In recent years, reimbursement by insurers has trumped FDA regulatory approval as the medical device industry’s biggest concern and remains at the forefront of
stakeholders’ minds. To prevent reimbursement issues from impacting financing goals, device manufacturers must develop a well-planned reimbursement strategy in parallel with their regulatory and clinical strategies in the early phases of product development. In this era of health care reform, medical device manufacturers are under intense pressure to develop products that demonstrate real value (i.e., lower costs and improved patient outcomes) in order to secure coverage and attract investors. If coverage is uncertain, it is difficult for the manufacturer to predict whether an investment in a new medical device will provide sufficient return of investment. This lack of predictability is also an obvious barrier to securing venture capitalist funding, which nowadays is the number one issue on investors’ minds and relies heavily on your presenting to them a realistic reimbursement strategy to ultimately gain coverage. In a nutshell, a payer’s decision to cover and pay for a medical device and/or its associated procedure can make or break a medical device company.

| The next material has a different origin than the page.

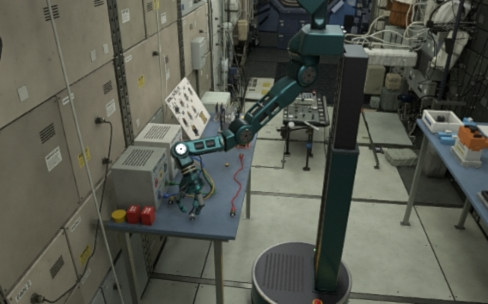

Outside of the development process, reimbursement and pricing are two of the most difficult challenges faced by medical device manufacturers. Unfortunately,
many companies are not able to allocate resources to either issue until they are faced with a sales crisis. And often, that crisis can be traced back to their lack of
developing reimbursement or pricing strategies. Nevertheless, the development of a consistent, coordinated reimbursement and pricing strategy is one of the key
factors in achieving long-term success in the medical device marketplace.
Many manufacturers do not adequately address potential reimbursement issues prior to product launch. As part of the sales process, healthcare providers must
be assured that reimbursement will be available. However, if manufacturers do not follow through on solving reimbursement problems with payers, the end result
will be a flurry of phone calls from field sales representatives trying to respond to providers that have purchased the device but can't get reimbursed. Nobody likes to be on the receiving end of these phone calls, and it is difficult to be in a position of trying to negotiate with payers after the fact. Developing a reimbursement strategy that covers each of the relevant markets (e.g., Medicare, Medicaid, and commercial payers) before product launch and in tandem with pricing strategies is not a luxury. Rather, it is a must.
Why is it so important? Reimbursement is the critical variable that is factored into a provider’s algorithm when it is deciding whether to purchase a device.
Providers understand the economics of their practice and the need to ensure that every patient visit produces revenue. A device that translates into a reimbursable
procedure, with minimum hassle factor, has an excellent chance of reaching its sales target. Conversely, a device that results in payment denials greatly impedes usage by providers. Healthcare providers will consider the amount of time involved and the associated opportunity cost if they could be seeing other patients, the sales price, the burden of resubmitting claims and appeals, and the relative ease with which the procedure can be incorporated into their practice. One of the primary variables they consider is the price of the device relative to the financial return they can expect to make on the procedure.
Payers, on the other hand, have a separate set of criteria they use to evaluate new devices. At the top of the list is how much the device will cost the payer in
terms of direct claims expense. Ideally, manufacturers should provide payers with evidence that a device will result in an overall decrease in medical costs by one of the following methods:
- substituting for more-costly but equally- or less- effective technology;
- reducing overall healthcare costs by reducing or eliminating hospital stays or other services;
- roving that usage of a medical will result in a decrease in medication cost;
- reducing future healthcare costs through early detection.
It is incumbent upon manufacturers to provide payers with the clinical trial data needed to make the economic and clinical arguments. The data should support a
positive coverage and reimbursement decision.